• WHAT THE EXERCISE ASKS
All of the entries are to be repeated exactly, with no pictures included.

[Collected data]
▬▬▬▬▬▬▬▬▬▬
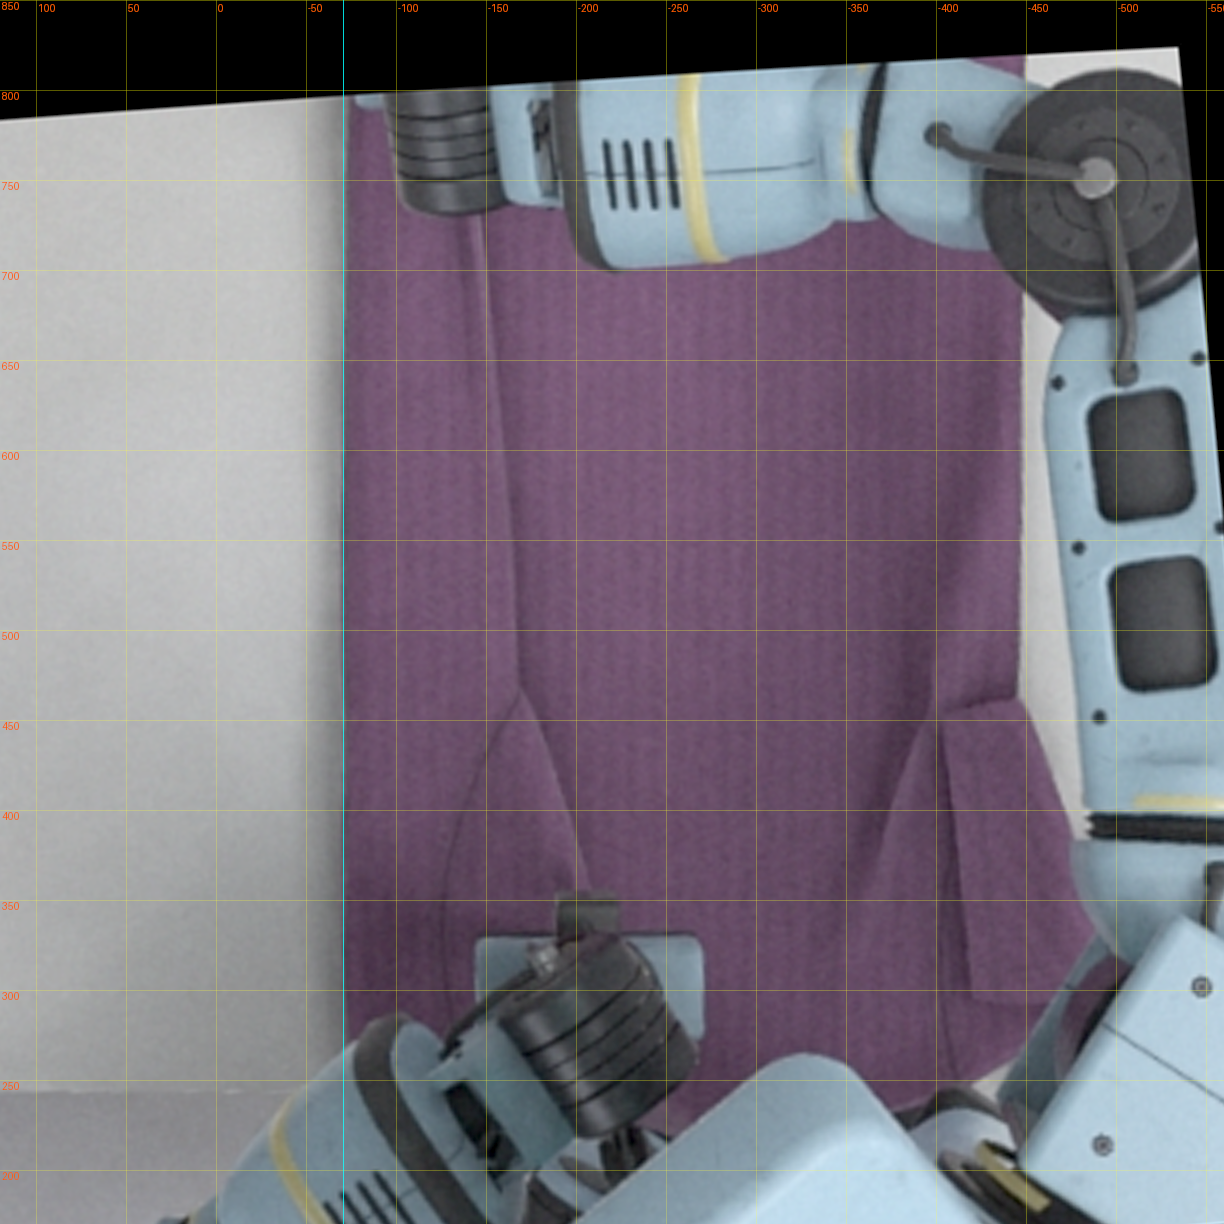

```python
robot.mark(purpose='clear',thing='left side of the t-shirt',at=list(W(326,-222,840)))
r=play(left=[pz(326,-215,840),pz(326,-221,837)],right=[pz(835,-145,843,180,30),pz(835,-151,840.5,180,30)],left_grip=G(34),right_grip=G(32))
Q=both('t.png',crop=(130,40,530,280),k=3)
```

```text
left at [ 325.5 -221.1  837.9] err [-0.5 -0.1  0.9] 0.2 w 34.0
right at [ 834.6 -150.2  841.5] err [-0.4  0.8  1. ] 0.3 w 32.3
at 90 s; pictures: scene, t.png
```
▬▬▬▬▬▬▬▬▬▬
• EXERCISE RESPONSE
```python
robot.mark(purpose='clear',thing='left side of the t-shirt',at=list(W(326,-222,840)))
r=play(left=[pz(326,-215,840),pz(326,-221,837)],right=[pz(835,-145,843,180,30),pz(835,-151,840.5,180,30)],left_grip=G(34),right_grip=G(32))
Q=both('t.png',crop=(130,40,530,280),k=3)
```

```text
left at [ 325.5 -221.1  837.9] err [-0.5 -0.1  0.9] 0.2 w 34.0
right at [ 834.6 -150.2  841.5] err [-0.4  0.8  1. ] 0.3 w 32.3
at 90 s; pictures: scene, t.png
```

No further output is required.